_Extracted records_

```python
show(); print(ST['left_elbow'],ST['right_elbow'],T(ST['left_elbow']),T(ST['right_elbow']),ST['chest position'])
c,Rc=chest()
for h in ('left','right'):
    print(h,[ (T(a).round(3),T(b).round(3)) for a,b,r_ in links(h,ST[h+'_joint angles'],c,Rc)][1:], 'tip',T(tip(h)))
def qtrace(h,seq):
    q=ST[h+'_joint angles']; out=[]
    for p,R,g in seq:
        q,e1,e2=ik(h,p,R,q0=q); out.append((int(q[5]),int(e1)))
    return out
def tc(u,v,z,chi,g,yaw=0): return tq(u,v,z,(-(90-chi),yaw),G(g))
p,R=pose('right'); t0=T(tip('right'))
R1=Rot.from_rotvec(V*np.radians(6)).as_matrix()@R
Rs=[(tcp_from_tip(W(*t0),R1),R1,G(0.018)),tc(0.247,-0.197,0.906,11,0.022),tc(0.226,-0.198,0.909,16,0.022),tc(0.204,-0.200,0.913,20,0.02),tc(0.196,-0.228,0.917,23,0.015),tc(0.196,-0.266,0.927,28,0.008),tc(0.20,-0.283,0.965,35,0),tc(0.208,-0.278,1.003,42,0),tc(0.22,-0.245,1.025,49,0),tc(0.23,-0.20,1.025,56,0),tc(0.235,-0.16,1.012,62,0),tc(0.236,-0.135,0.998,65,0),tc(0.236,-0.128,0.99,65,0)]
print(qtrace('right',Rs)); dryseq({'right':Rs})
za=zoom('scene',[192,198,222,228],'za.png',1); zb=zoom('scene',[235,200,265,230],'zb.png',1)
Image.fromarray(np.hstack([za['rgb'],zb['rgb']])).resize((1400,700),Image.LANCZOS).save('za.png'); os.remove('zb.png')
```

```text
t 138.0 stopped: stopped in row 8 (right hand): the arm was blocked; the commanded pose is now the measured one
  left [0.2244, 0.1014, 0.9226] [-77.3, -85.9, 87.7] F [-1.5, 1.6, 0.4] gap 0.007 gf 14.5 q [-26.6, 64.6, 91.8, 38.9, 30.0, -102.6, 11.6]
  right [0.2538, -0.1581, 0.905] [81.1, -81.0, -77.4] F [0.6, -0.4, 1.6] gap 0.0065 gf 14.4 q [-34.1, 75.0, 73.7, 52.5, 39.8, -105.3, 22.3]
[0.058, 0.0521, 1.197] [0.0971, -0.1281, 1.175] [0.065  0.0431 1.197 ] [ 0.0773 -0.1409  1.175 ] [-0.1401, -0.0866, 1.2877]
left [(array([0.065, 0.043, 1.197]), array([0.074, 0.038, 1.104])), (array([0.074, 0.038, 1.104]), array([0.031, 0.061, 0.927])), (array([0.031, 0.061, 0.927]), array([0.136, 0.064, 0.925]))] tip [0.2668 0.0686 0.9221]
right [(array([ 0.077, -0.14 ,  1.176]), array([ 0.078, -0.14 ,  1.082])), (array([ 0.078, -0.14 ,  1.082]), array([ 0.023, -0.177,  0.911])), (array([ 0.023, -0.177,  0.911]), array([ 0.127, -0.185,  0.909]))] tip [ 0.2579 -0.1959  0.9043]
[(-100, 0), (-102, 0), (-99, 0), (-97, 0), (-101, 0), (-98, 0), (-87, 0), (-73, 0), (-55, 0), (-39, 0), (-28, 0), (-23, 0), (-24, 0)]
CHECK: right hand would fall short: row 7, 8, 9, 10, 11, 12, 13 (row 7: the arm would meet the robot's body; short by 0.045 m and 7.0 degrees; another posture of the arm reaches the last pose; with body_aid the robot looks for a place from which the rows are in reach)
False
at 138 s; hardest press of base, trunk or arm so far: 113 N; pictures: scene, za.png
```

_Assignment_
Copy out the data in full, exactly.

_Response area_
```python
show(); print(ST['left_elbow'],ST['right_elbow'],T(ST['left_elbow']),T(ST['right_elbow']),ST['chest position'])
c,Rc=chest()
for h in ('left','right'):
    print(h,[ (T(a).round(3),T(b).round(3)) for a,b,r_ in links(h,ST[h+'_joint angles'],c,Rc)][1:], 'tip',T(tip(h)))
def qtrace(h,seq):
    q=ST[h+'_joint angles']; out=[]
    for p,R,g in seq:
        q,e1,e2=ik(h,p,R,q0=q); out.append((int(q[5]),int(e1)))
    return out
def tc(u,v,z,chi,g,yaw=0): return tq(u,v,z,(-(90-chi),yaw),G(g))
p,R=pose('right'); t0=T(tip('right'))
R1=Rot.from_rotvec(V*np.radians(6)).as_matrix()@R
Rs=[(tcp_from_tip(W(*t0),R1),R1,G(0.018)),tc(0.247,-0.197,0.906,11,0.022),tc(0.226,-0.198,0.909,16,0.022),tc(0.204,-0.200,0.913,20,0.02),tc(0.196,-0.228,0.917,23,0.015),tc(0.196,-0.266,0.927,28,0.008),tc(0.20,-0.283,0.965,35,0),tc(0.208,-0.278,1.003,42,0),tc(0.22,-0.245,1.025,49,0),tc(0.23,-0.20,1.025,56,0),tc(0.235,-0.16,1.012,62,0),tc(0.236,-0.135,0.998,65,0),tc(0.236,-0.128,0.99,65,0)]
print(qtrace('right',Rs)); dryseq({'right':Rs})
za=zoom('scene',[192,198,222,228],'za.png',1); zb=zoom('scene',[235,200,265,230],'zb.png',1)
Image.fromarray(np.hstack([za['rgb'],zb['rgb']])).resize((1400,700),Image.LANCZOS).save('za.png'); os.remove('zb.png')
```

```text
t 138.0 stopped: stopped in row 8 (right hand): the arm was blocked; the commanded pose is now the measured one
  left [0.2244, 0.1014, 0.9226] [-77.3, -85.9, 87.7] F [-1.5, 1.6, 0.4] gap 0.007 gf 14.5 q [-26.6, 64.6, 91.8, 38.9, 30.0, -102.6, 11.6]
  right [0.2538, -0.1581, 0.905] [81.1, -81.0, -77.4] F [0.6, -0.4, 1.6] gap 0.0065 gf 14.4 q [-34.1, 75.0, 73.7, 52.5, 39.8, -105.3, 22.3]
[0.058, 0.0521, 1.197] [0.0971, -0.1281, 1.175] [0.065  0.0431 1.197 ] [ 0.0773 -0.1409  1.175 ] [-0.1401, -0.0866, 1.2877]
left [(array([0.065, 0.043, 1.197]), array([0.074, 0.038, 1.104])), (array([0.074, 0.038, 1.104]), array([0.031, 0.061, 0.927])), (array([0.031, 0.061, 0.927]), array([0.136, 0.064, 0.925]))] tip [0.2668 0.0686 0.9221]
right [(array([ 0.077, -0.14 ,  1.176]), array([ 0.078, -0.14 ,  1.082])), (array([ 0.078, -0.14 ,  1.082]), array([ 0.023, -0.177,  0.911])), (array([ 0.023, -0.177,  0.911]), array([ 0.127, -0.185,  0.909]))] tip [ 0.2579 -0.1959  0.9043]
[(-100, 0), (-102, 0), (-99, 0), (-97, 0), (-101, 0), (-98, 0), (-87, 0), (-73, 0), (-55, 0), (-39, 0), (-28, 0), (-23, 0), (-24, 0)]
CHECK: right hand would fall short: row 7, 8, 9, 10, 11, 12, 13 (row 7: the arm would meet the robot's body; short by 0.045 m and 7.0 degrees; another posture of the arm reaches the last pose; with body_aid the robot looks for a place from which the rows are in reach)
False
at 138 s; hardest press of base, trunk or arm so far: 113 N; pictures: scene, za.png
```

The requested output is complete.